Photo by: Heng Chivoan
People participate in a blessing ceremony led by Chinese monks yesterday at the northern bridge leading to Diamond Island, site of last month’s deadly stampede.
People participate in a blessing ceremony led by Chinese monks yesterday at the northern bridge leading to Diamond Island, site of last month’s deadly stampede.
via CAAI
Monday, 13 December 2010 15:02 Tep Nimol
THE firm developing Diamond Island held a ceremony yesterday for victims of the deadly stampede last month that killed 353 on a bridge to the island.
About 100 monks, including 21 senior monks from as far afield as China, Vietnam and Taiwan, led the Chinese-language ceremony, joined by 300 others from the capital’s Chinese-Cambodian community, including members of Chinese associations, students and business leaders.
“This ceremony is aimed at paying tribute to the dead and allowing them to rest in peace,” said Pung Khiav Se, general director of Diamond Island developer Overseas Cambodian Investment Corporation.
Phnom Penh governor Kep Chuktema led an official ceremony last week to reopen the bridge, which is now open only to traffic exiting the island in order to guard against a recurrence of the Water Festival tragedy. The governor also said OCIC had plans to build two additional bridges to the mainland.
An official investigation of put the death toll at 353, with 393 injured. The investigation committee said the incident occurred when festival-goers panicked over the swaying of the suspension bridge and rumours that it might collapse.

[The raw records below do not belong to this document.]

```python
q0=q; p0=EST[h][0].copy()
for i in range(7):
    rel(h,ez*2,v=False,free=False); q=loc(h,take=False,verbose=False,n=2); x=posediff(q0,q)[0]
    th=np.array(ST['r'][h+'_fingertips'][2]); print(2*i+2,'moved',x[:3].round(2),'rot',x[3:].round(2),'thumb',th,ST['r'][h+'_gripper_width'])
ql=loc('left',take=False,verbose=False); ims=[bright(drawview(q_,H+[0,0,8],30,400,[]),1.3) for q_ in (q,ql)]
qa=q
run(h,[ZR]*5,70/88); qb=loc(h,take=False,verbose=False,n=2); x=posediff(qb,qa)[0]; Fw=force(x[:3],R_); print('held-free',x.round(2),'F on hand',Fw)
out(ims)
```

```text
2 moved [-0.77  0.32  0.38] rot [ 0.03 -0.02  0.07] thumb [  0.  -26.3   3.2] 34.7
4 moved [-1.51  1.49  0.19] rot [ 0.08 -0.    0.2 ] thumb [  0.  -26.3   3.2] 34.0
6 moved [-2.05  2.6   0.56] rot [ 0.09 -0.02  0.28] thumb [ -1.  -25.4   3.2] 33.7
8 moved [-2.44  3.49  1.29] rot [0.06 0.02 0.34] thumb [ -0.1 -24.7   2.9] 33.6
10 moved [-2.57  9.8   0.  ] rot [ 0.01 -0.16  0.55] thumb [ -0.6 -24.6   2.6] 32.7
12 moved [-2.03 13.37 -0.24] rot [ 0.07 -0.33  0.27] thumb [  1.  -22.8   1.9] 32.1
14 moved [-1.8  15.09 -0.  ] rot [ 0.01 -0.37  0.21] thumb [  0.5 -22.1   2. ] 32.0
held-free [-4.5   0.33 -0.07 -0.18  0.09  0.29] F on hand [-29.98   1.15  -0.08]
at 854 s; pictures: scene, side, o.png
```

However, the committee did not ascribe responsibility for the disaster to any particular official, drawing criticism from the opposition and NGOs, who said it lacked the independence and competence to perform a thorough investigation and noting that the only member of the committee who was not a government official was Pung Khiav Se.
Say Sengly, director of the Cambodian-Russian Friendship Hospital, said seven victims of the stampede were still receiving treatment as of yesterday, but that five in that group were scheduled to be discharged today. Chhouy Meng, head of the emergency care unit at Calmette Hospital, said yesterday that about 20 bridge victims were still receiving urgent care at the hospital.